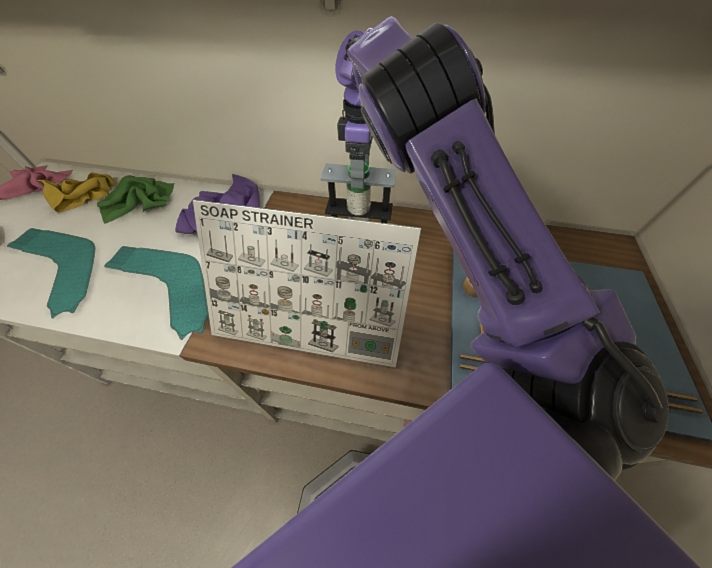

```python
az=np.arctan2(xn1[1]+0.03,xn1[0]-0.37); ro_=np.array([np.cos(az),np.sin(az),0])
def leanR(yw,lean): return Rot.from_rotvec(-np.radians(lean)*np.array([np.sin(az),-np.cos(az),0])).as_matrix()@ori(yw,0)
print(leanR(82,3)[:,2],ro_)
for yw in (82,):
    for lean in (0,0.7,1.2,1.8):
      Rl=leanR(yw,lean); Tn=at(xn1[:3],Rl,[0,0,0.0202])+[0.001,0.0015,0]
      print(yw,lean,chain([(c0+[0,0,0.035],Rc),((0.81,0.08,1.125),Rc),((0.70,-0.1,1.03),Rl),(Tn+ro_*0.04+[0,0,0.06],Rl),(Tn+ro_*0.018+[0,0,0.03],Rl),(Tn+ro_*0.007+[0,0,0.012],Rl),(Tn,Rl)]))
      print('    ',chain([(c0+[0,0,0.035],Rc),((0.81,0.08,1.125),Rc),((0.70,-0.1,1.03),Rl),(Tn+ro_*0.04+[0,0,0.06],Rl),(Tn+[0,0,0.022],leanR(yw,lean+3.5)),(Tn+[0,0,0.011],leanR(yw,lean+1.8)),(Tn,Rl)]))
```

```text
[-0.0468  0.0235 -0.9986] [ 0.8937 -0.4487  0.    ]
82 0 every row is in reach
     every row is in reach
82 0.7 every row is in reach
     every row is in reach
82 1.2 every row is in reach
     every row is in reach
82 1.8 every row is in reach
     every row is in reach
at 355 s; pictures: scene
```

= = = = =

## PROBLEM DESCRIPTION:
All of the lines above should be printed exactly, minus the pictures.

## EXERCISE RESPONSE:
```python
az=np.arctan2(xn1[1]+0.03,xn1[0]-0.37); ro_=np.array([np.cos(az),np.sin(az),0])
def leanR(yw,lean): return Rot.from_rotvec(-np.radians(lean)*np.array([np.sin(az),-np.cos(az),0])).as_matrix()@ori(yw,0)
print(leanR(82,3)[:,2],ro_)
for yw in (82,):
    for lean in (0,0.7,1.2,1.8):
      Rl=leanR(yw,lean); Tn=at(xn1[:3],Rl,[0,0,0.0202])+[0.001,0.0015,0]
      print(yw,lean,chain([(c0+[0,0,0.035],Rc),((0.81,0.08,1.125),Rc),((0.70,-0.1,1.03),Rl),(Tn+ro_*0.04+[0,0,0.06],Rl),(Tn+ro_*0.018+[0,0,0.03],Rl),(Tn+ro_*0.007+[0,0,0.012],Rl),(Tn,Rl)]))
      print('    ',chain([(c0+[0,0,0.035],Rc),((0.81,0.08,1.125),Rc),((0.70,-0.1,1.03),Rl),(Tn+ro_*0.04+[0,0,0.06],Rl),(Tn+[0,0,0.022],leanR(yw,lean+3.5)),(Tn+[0,0,0.011],leanR(yw,lean+1.8)),(Tn,Rl)]))
```

```text
[-0.0468  0.0235 -0.9986] [ 0.8937 -0.4487  0.    ]
82 0 every row is in reach
     every row is in reach
82 0.7 every row is in reach
     every row is in reach
82 1.2 every row is in reach
     every row is in reach
82 1.8 every row is in reach
     every row is in reach
at 355 s; pictures: scene
```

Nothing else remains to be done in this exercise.